Взгляд проникал в самую глубинную мою суть, однако и я могла нырнуть в него, сейчас оба были предельно открыты и доступны, как Адам и Ева, «наги» и первозданны.
«Зачем тебе это нужно?»
«Я так решила!»
«Справишься ли?»
«Справлюсь»
«Кто тебе позволит?» — издевательски.
«Кто мне помешает?»
«Остановись, Алиша, уходи. Назад пути уже не будет»
«Я никогда не возвращаюсь»
«Тогда будет бой!»
«Я согласна»
В следующую секунду невероятная тяжесть обрушилась на плечи, пригвоздила к месту, ноги задрожали, подгибаясь, ужасное желание опуститься на колени овладело мной. В глазах противника зажёгся стальной огонь, они вдруг побелели. Глубоко вдохнув, стараясь не соскользнуть в этот огонь, не сгореть в нём, превратившись в глыбу льда, я выровнялась. Улыбнулась. Протянулась «через», сквозь пелену мрака, окунулась в его душу, свернулась клубочком, устроилась на самой её глубине. Всё внутри замирало от холода, зубы сводило от ощущения твёрдости, обволакивающего, сжимающего каменными плитами.
Я не сопротивлялась, подобно маленькому пушистому котёнку льнула доверчиво к надвигающейся опасности. Я верила всю свою жизнь, что кулак не способен коснуться искренней сердечной улыбки, что пуля не заденет любящего сердца, что нежность плавит не только ненависть, но самые гигантские глыбы льда в душе.
Он изливал в пространство потоки смерти, обволакивал нас обоих коконом безжизненного забвения, я улыбалась, излучая тепло, из глаз струился огонь, но не обжигающий, а воспламеняющий, несущий свет. И этот огонь создавал внутри кокона смерти свой, сияющий кокон жизни.
И тогда за спиной Богдана распахнулись огромные чёрные крылья. Нависли над улицами, закрыв собой добрую половину столицы, в городе сразу потемнело. Не отрывая глаз от глаз, я распахнула свои, белоснежные, распахнула слегка, подрагивая каждым пёрышком, трепеща, едва касаясь снизу его крыльев. Он замер на миг, а потом сомкнул их, сминая мои. Жестоко, безжалостно, неотвратимо…

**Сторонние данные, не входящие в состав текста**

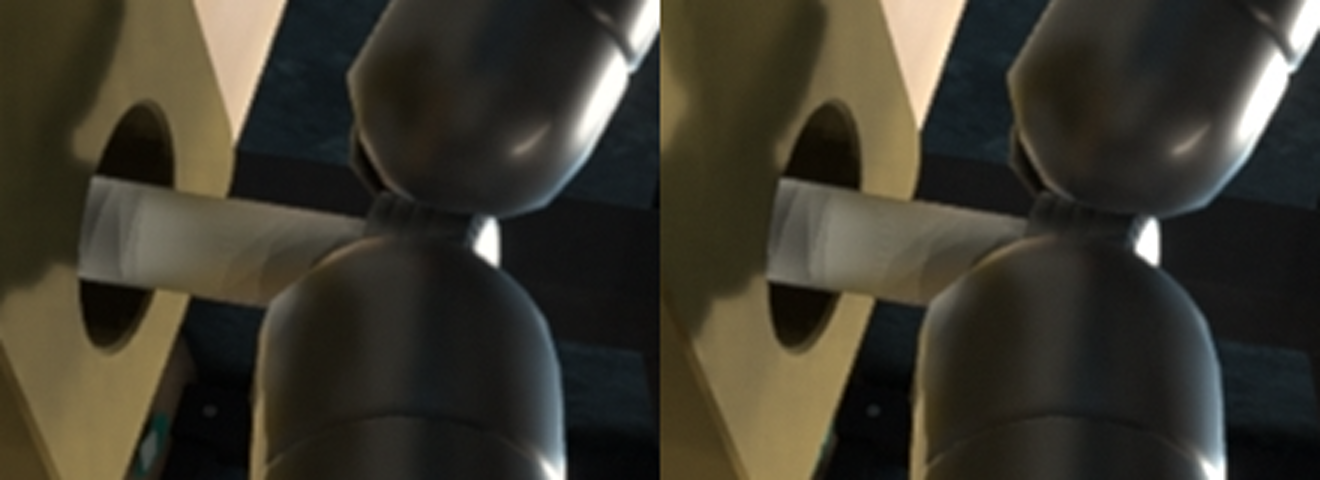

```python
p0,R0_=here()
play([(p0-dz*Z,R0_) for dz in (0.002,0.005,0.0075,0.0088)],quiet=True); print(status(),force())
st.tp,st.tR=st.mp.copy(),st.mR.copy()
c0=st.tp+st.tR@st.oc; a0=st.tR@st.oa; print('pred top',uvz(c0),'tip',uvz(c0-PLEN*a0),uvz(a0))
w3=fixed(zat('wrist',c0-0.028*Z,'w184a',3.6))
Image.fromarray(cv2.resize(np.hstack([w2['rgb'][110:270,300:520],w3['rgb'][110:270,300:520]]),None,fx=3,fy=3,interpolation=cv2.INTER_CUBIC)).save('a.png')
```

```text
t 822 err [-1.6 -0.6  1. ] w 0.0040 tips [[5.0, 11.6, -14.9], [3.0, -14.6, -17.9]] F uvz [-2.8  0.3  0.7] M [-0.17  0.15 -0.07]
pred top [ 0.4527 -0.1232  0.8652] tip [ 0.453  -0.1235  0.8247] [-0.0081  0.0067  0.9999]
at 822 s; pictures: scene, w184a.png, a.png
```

Две слезинки навернулись на глаза, но тут же высохли, от пламени любви, бушующего в моих глазах, превратились в лёгкую дымку.
Пространство вокруг искрилось, шло рваными полосами, волнами, дрожало. Словно окаменев стояли мы и вокруг, во всей вселенной, не было больше ни одной живой души. Всё иллюзия, этот мир — иллюзия, все живущие в нём — иллюзия. Все, кроме нас двоих. Отступили даже сущности тонкого плана, остались где-то за непроницаемой гранью.

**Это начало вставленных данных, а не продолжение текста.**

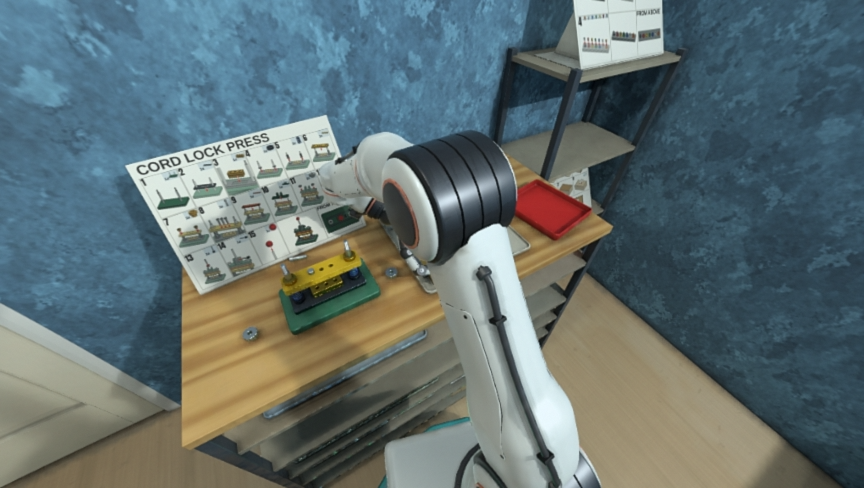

И мы уже не были людьми. Сейчас, воплощая две силы, противоположные, полярные, мы боролись, но борьба же являлась и слиянием…
Боль исчезла внезапно, забылась, будто её и не было. И снова всепоглощающая нежность проникла в самый потаённый уголочек нашей общей вселенной, вошла во взаимодействие с испепеляющей ненавистью ко всему живому, переродилась в тихую печаль.
«Зачем?»
«Ничему не Быть!»
Маленький пушистый зверёк распахнул глаза и… … я увидела, как он к монстру, крушащему мир, подошёл, ластясь. И тот замер вдруг.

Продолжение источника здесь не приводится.